Black France
July 16, 2014 7:41 PM   Subscribe

A three-part series looking at the history of France's black community and their long struggle for recognition. French President Francois Hollande ran on a platform promising to eliminate the word 'race' from France’s constitution. But critics were quick to point out the disparity between constitutional reform and actual practice.

Between one and five million French citizens claim African or Caribbean heritage. These numbers are, however, estimates, as population censuses do not recognise race.

For over a century, black immigrants, though never officially identified as different, were treated as 'others'.

Even today, of France’s 577 members of parliament, only five are black.

This three-part series tells the story of blacks in France - a long history of segregation, racism, protest, violence, culture and community building - from the turn of the 20th century until the present day.
posted by whyareyouatriangle (6 comments total) 25 users marked this as a favorite
 
The most unnerving thing I experienced in Paris was noticing how my wife and I would go around a corner, and if there were more than 5 Afro-French up ahead, suddenly the native (or pick your own term) French would vanish like ghosts, and the Afro-French would identify us as American just because we were white and going down that block. This was just far enough ago that the Afro-French community was still taken aback by the Obama election, so you can surmise how we were greeted. The unnerving part was watching the native-French population take unconscious but noticeable efforts to live like the Afro-French weren't even there.
posted by ocschwar at 8:45 PM on July 16, 2014 [2 favorites]


I spent a semester in Paris in 1991. Before we left, we had a meeting where one of the coordinators told us not to talk to African immigrant because they would try to use us to get citizenship. (??)

Our film professor, an amazingly sophisticated women from the Sorbonne who I idolized in a thoroughly unhealthy way, liked to break up Bergman film marathons by showing us comedy videos of French performers in blackface, mocking "how Moroccan immigrants likes to wear cheap, tacky clothing."

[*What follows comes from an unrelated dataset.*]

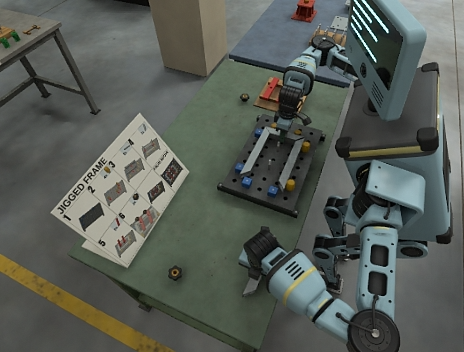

Unfortunately, it took me over a decade to realize how monumentally fucked up the whole process was. And I was persuaded to give up of a few friendships with some North Africans because obviously, I was being scammed for my whiteness. I'm not proud of my behavior. Unfortunately, a childhood spend in Southwestern Virginia did not prepare me for confronting racism, since apparently we solved that problem in the War of Northern Aggression.
posted by bibliowench at 8:45 PM on July 16, 2014 [4 favorites]


As in, this cannot bode well.
posted by ocschwar at 8:46 PM on July 16, 2014


The French ideal is beautiful, but so-called "color blindness" doesn't get rid of the concept of race or get rid of racism. Instead, it allows systematic racism to fester uncountably and unquantifiably. It removes the possibility of analysis of large populations to show the patterns that reveal both intentional and unintentional prejudice on a societal scale.

It's all just sweeping things under a rug.
posted by ocherdraco at 9:46 PM on July 16, 2014 [4 favorites]


Is there a way to watch it on Aljazeera? Francophones can watch Part 1 and Part 2 on YT. The main author of the documentary, Pascal Blanchard (litteraly Pascal Whitey) is a prominent historian of French colonialism and gave a number of interviews (here (in French) and here (translated in English)) when the series was first shown on French TV in 2012. His opinions are a little more nuanced than the Aljazeera summary though.
posted by elgilito at 2:02 AM on July 17, 2014 [1 favorite]


It removes the possibility of analysis of large populations to show the patterns that reveal both intentional and unintentional prejudice on a societal scale.

It's the kind of deliberate blindness reminiscent of how in the US we have effectively limited the funding (and even more so blocked the record keeping) necessary to be able to measure and study the impacts of firearms. I guess when you know the answers won't be good, why even hear the news?

I'm looking forward to watching this when I have time this weekend.